Notably, payments made to Aboriginal governments in Canada will be exempt for a period of two years from the date that the legislation comes into force. This delay will allow an opportunity for the Government to engage in further consultation as to whether such payments should be captured by the legislation.

In anticipation of enactment of the Bill, domestic and foreign entities exploring for or extracting oil, gas or minerals directly or through their subsidiaries and having a nexus with Canada should examine whether the rules apply to it. If so, they should prepare to comply, as the legislation could be in effect as early as April 1, 2015.

The Rules

1. Who will be Required to Report?

The requirement to report will apply to entities (a) listed on Canadian stock exchanges, or (b) having a place of business in Canada, that conduct business in Canada or have assets in Canada and that, based on their consolidated financial statements, meet any two of the following three conditions: (i) have at least $20 million in assets; (ii) generate at least $40 million in annual revenue; and (iii) employ an average of at least 250 employees.

In addition, a payment made by an entity that is not captured by the reporting requirements of the Bill (because it does not meet the test set out immediately above) that is controlled by another entity, will be deemed to have been made by the controlling entity. The intended effect appears to be to include a corporate family's collective payments in assessing whether the applicable dollar payment threshold has been exceeded.

The Bill also provides for consolidated reporting in instances involving wholly owned subsidiaries. In particular, where an entity and any wholly owned subsidiary of the entity are captured by the Bill's requirements, the subsidiary will be deemed to have provided a report if: (a) the entity provides the Minister with a report that contains information relating to payments made by the subsidiary during the subsidiary's financial year; (b) not later than 150 days after the end of its financial year, the subsidiary gives written notice to the Minister that the parent entity will be providing the report; and (c) the subsidiary provides the Minister with a report disclosing any payments it has made during its financial year that are not covered by the report provided by the parent entity.

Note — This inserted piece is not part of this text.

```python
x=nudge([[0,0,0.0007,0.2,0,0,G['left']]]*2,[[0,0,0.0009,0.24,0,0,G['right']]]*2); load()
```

2. What Payments are to be Reported?

The Bill requires entities to report all payments (whether monetary or in-kind) totaling $100,000 (or other prescribed amount) or more made to any government in Canada or in a foreign state, body established by two or more governments, or body established to perform a governmental function. The following are the categories of payments that must be reported:

  • taxes, other than consumption taxes and personal income taxes;
  • royalties;
  • fees, including rental fees, entry fees and regulatory charges as well as fees or other consideration for licences, permits or concessions;
  • production entitlements;
  • bonuses, including signature, discovery and production bonuses;
  • dividends other than those paid to governments as ordinary shareholders;
  • payments for improvements in infrastructure; and
  • any other prescribed category of payment.

Reporting under the Bill is not required if payments within each category do not meet or exceed the $100,000 threshold (or other prescribed amount) even if the combined total of all payments across all categories exceeds $100,000 (or other prescribed amount).

The responsible Minister, who has yet to be designated in the regulations, may specify the form and manner of reporting, which may include the requirement to report on a project-level basis. Although the Bill does not provide a definition of project, a consultation paper published by the Government this past spring defines a project as "an operational activity performed by an extractive entity, the parameters of which are defined by the entity according to its particular industry and business context (e.g., an oil field, individual well, mining site, etc.)".6

3. What is the Process for Reporting?

The Bill specifies that every entity must, within 150 days of the end of each financial year, provide the Minister with a report disclosing the payments that it made or is deemed to have made during that year. The report must include an attestation by a director or officer of the entity, or an independent auditor or accountant, indicating that the information in the report is true, accurate and complete.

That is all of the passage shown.